Logo UAB
2020/2021

Comparative and Environmental Animal Physiology

Code: 100808 ECTS Credits: 9
Degree Type Year Semester
2500250 Biology OT 4 0
The proposed teaching and assessment methodology that appear in the guide may be subject to changes as a result of the restrictions to face-to-face class attendance imposed by the health authorities.

Contact

Name:
Nerea Roher Armentia
Email:
Nerea.Roher@uab.cat

Use of Languages

Principal working language:
catalan (cat)
Some groups entirely in English:
No
Some groups entirely in Catalan:
Yes
Some groups entirely in Spanish:
No

Other comments on languages

La bibliografia en anglès és molt abundant

External teachers

Joan Carles Balasch

Prerequisites

The knowledge areas involved in this subject are Physiology, Cell Biology, Biochemistry and Molecular Biology, Genetics, Immunology and Zoology. It is convenient for the student to have a basic knowledge and competences on the structure, organization and function of organisms, as well as general concepts of ecology and evolution.

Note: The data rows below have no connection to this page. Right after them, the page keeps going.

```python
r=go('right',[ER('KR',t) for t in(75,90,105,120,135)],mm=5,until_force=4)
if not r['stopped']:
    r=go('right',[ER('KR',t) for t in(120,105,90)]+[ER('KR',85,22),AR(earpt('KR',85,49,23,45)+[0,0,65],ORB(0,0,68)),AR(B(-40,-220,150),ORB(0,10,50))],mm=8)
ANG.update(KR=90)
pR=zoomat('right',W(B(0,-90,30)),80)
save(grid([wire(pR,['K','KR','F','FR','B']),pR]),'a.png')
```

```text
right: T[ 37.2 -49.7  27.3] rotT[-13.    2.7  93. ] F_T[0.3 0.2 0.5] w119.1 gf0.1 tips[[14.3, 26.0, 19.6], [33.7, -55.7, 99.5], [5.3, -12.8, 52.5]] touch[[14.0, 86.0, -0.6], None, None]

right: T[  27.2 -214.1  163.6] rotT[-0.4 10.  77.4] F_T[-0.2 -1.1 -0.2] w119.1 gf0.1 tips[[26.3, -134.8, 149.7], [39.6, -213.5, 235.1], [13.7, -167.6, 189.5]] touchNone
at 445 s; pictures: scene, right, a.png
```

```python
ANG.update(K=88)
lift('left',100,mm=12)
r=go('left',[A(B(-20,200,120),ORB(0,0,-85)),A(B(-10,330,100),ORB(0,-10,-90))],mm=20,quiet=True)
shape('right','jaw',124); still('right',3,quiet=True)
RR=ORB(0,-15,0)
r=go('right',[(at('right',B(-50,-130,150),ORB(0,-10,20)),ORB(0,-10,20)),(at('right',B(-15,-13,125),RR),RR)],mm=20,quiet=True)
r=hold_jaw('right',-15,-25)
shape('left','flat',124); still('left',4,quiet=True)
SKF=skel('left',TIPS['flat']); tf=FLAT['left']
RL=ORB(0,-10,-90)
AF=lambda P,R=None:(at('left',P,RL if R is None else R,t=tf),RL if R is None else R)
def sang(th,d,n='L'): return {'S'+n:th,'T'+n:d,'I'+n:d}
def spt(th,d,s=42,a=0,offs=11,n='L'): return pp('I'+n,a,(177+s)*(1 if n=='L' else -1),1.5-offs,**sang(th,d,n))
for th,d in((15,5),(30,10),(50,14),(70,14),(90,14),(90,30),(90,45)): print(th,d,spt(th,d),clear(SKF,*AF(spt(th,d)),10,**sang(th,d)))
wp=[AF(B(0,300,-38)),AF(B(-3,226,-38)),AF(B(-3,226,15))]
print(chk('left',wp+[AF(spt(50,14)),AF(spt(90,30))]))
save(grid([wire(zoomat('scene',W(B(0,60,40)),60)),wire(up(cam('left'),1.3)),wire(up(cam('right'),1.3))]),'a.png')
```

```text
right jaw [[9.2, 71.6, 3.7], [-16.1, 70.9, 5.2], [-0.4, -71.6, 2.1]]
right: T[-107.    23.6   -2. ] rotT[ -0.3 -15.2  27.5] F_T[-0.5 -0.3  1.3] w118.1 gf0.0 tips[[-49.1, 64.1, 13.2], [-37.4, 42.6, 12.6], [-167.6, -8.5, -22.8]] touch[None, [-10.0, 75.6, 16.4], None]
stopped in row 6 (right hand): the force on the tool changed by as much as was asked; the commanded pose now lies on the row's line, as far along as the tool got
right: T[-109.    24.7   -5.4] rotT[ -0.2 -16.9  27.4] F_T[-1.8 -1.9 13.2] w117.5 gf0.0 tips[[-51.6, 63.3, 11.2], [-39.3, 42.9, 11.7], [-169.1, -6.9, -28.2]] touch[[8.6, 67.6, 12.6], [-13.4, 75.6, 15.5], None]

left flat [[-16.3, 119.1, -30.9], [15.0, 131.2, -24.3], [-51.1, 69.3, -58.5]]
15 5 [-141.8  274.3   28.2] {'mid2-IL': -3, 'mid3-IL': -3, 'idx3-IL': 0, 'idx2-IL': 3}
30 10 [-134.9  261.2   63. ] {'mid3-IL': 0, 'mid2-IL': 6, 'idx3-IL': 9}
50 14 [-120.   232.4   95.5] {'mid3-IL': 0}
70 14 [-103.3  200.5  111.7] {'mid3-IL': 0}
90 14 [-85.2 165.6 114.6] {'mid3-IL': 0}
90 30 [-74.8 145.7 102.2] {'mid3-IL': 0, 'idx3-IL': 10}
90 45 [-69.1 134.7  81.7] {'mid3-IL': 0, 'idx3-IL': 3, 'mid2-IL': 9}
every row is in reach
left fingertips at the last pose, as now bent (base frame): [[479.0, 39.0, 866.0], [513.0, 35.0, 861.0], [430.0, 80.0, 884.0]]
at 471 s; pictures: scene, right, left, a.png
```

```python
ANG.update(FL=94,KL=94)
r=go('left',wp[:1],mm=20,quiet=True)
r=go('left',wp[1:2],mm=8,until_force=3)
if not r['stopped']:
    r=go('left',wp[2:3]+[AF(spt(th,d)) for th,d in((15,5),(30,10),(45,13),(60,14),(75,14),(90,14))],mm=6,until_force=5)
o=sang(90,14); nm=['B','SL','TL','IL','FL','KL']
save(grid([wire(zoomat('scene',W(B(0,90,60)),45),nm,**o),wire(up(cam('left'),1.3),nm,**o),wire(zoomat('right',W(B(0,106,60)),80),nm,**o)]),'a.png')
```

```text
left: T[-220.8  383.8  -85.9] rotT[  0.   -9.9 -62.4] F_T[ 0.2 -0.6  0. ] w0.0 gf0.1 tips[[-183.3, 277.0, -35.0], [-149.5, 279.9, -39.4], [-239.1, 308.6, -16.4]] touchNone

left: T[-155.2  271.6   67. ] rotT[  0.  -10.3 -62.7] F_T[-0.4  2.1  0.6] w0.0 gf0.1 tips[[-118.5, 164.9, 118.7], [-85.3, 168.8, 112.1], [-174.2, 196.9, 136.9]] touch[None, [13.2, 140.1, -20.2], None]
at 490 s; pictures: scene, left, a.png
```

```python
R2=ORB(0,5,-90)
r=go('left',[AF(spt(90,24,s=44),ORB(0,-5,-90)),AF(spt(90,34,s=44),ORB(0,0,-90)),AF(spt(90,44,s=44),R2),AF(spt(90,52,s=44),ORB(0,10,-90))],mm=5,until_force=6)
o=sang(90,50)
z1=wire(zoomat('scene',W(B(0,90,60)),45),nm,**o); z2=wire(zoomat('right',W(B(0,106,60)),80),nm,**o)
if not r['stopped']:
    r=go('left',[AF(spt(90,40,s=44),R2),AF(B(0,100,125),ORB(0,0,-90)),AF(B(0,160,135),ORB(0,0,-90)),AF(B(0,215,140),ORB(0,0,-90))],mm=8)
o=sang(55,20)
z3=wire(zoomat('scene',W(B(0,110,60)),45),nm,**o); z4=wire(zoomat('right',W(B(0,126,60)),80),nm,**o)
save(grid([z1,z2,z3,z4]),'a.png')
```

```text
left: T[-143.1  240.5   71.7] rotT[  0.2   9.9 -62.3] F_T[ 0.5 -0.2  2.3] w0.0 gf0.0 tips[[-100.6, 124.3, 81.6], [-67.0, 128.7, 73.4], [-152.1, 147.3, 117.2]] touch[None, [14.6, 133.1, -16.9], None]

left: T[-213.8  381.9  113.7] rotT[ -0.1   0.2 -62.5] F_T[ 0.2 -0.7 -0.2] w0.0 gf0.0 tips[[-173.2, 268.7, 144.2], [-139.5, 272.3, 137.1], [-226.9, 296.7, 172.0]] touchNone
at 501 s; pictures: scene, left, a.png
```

Objectives and Contextualisation

The learning of Comparative Animal Physiology is necessarily systemic. The study of complex physiological processes, such as acclimatation to extreme environments or the acquisition of new behavioral patterns in response to selective pressures, should be evaluated through the interaction between different levels of organization: from the phenotypic expression of the genome to the functional responses of populations in a changing ecological context. This integrative approach is achieved through the exercise of biological analysis, once the student has assimilated the essential concepts for the evaluation of the organisms physiology The subject Compared and Environmental Animal Physiology is programmed during the fourth year of the degree in Biology and increases the knowledge of the functioning of the organisms in relation to the environment, the direction of adaptations and the natural selection.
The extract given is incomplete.